Evaluation of Clinical Laboratory Findings with Computed Tomography Segmentation-Volume Analysis Results in COVID-19 Patients
COVID-19'da laboratuvar bulguları ve bilgisayarlı tomografi
Keywords:
Covid-19, bilgisayarlı tomografi, llaboratuvar parametreleri, inflamasyon, biyobelirteç, risk faktörüAbstract
Objective: COVID-19 is a disease caused by SARS-COV-2 and early diagnosis and classification of the COVID-19 are critical for the better prognosis. This study aimed to combine laboratory data of COVID-19 patients with Computed Tomography Segmentation-Volume Analysis (CT-SVA).
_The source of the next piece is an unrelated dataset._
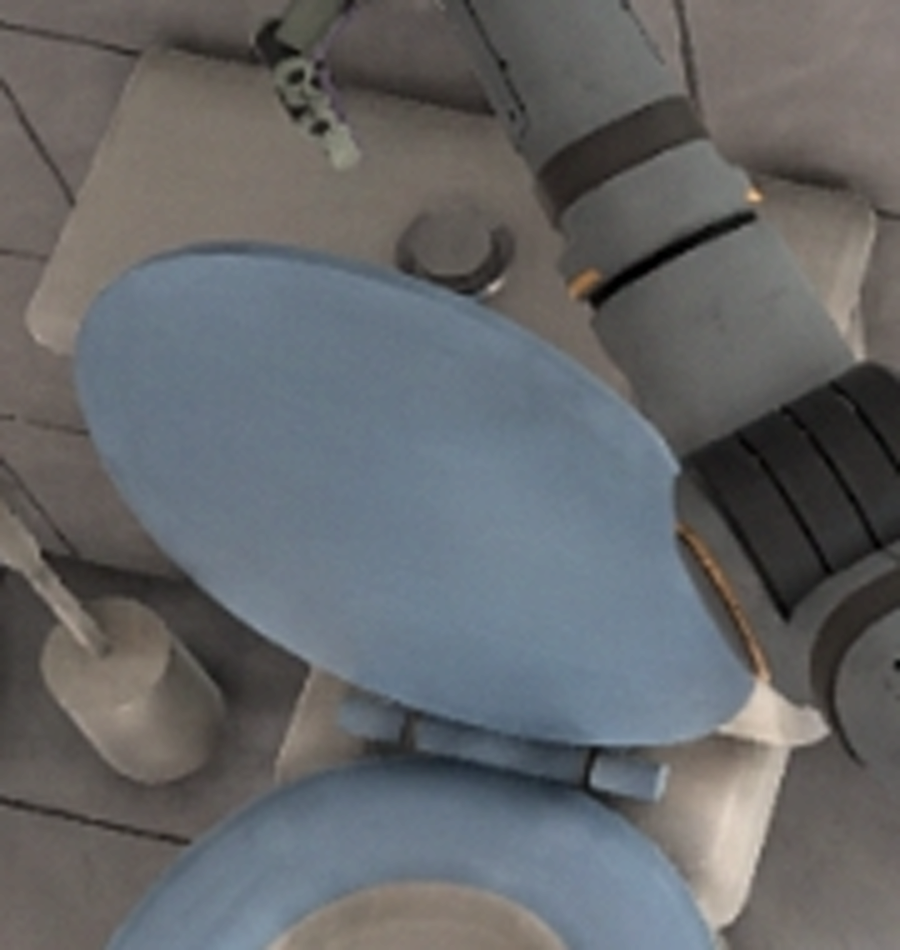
Thus, we hope to contribute to the early diagnosis and classification of the disease.
Methods: Patients were divided into two groups according to disease severity as mild/moderate (n=41) and severe/critical (n=42). Some laboratory parameters were recorded and evaluated together with CT-SVA.
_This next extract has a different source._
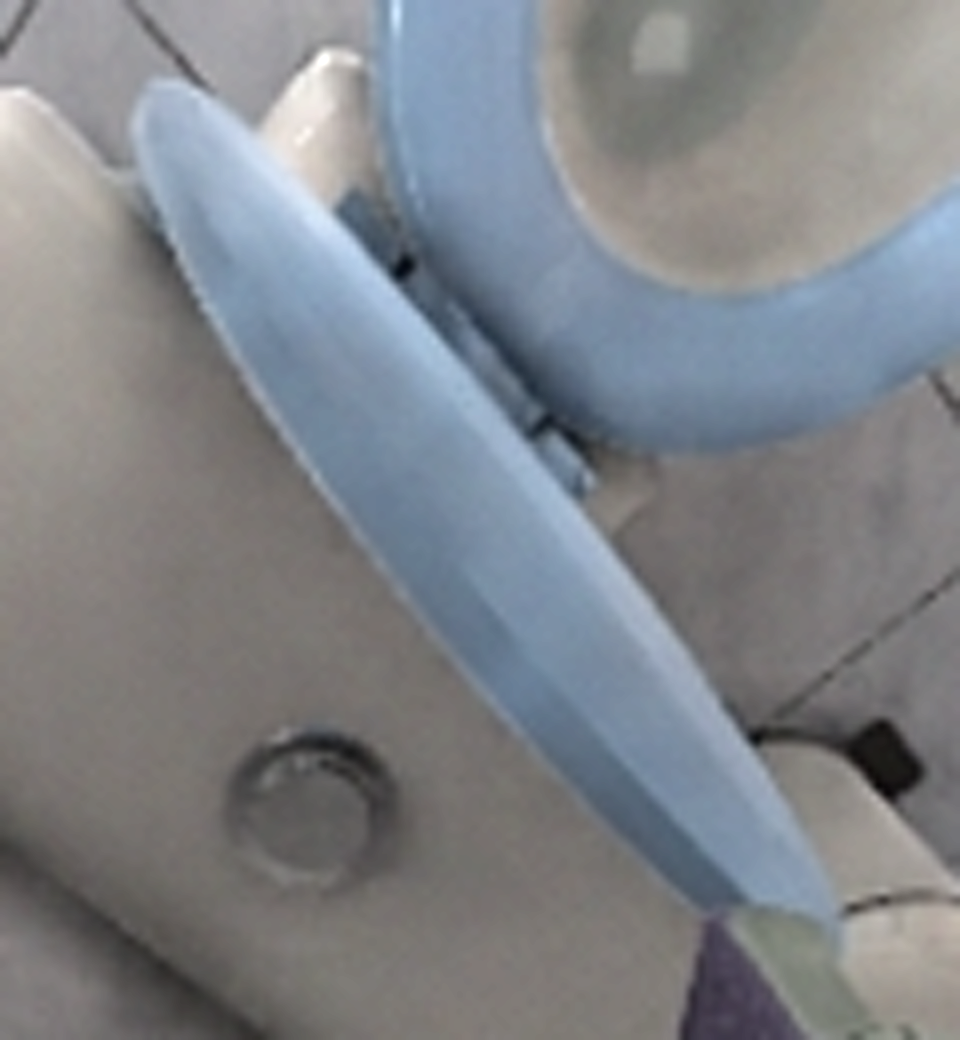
Results: The results of the study have shown that sodium, C-reactive protein, D-dimer, ferritin, fibrinogen, interleukin 6, procalcitonin, white blood cells, neutrophil, neutrophil-lymphocyte ratio values were significantly higher at first admission in the severe/critical diseased group (p<0.05), while albumin, lymphocyte, and venous blood pH values were significantly lower (p<0.05). CT-SVA results have shown negative correlation with albumin, while having a positive correlation with C-reactive protein, D-dimer, ferritin, fibrinogen, interleukin 6 and procalcitonin. The results of the performed Receiver Operating Characteristics analysis revealed that CT-SVA has a cut-off value of 15.92 with a sensitivity of 87.1% and a specificity of 80.0% in predicting disease severity. Binary logistic regression model has included CT-SVA, D-dimer, ferritin, interleukin 6, and neutrophil-lymphocyte ratio. The model correctly classified 88.1% of cases. CT-SVA, D-dimer, ferritin, interleukin 6, and neutrophil-lymphocyte ratio were detected to be the independent predictors of disease severity.
Conclusion: Evaluation of laboratory parameters together with CT-SVA results will help identification of cases with a poor prognosis and accelerate intervention.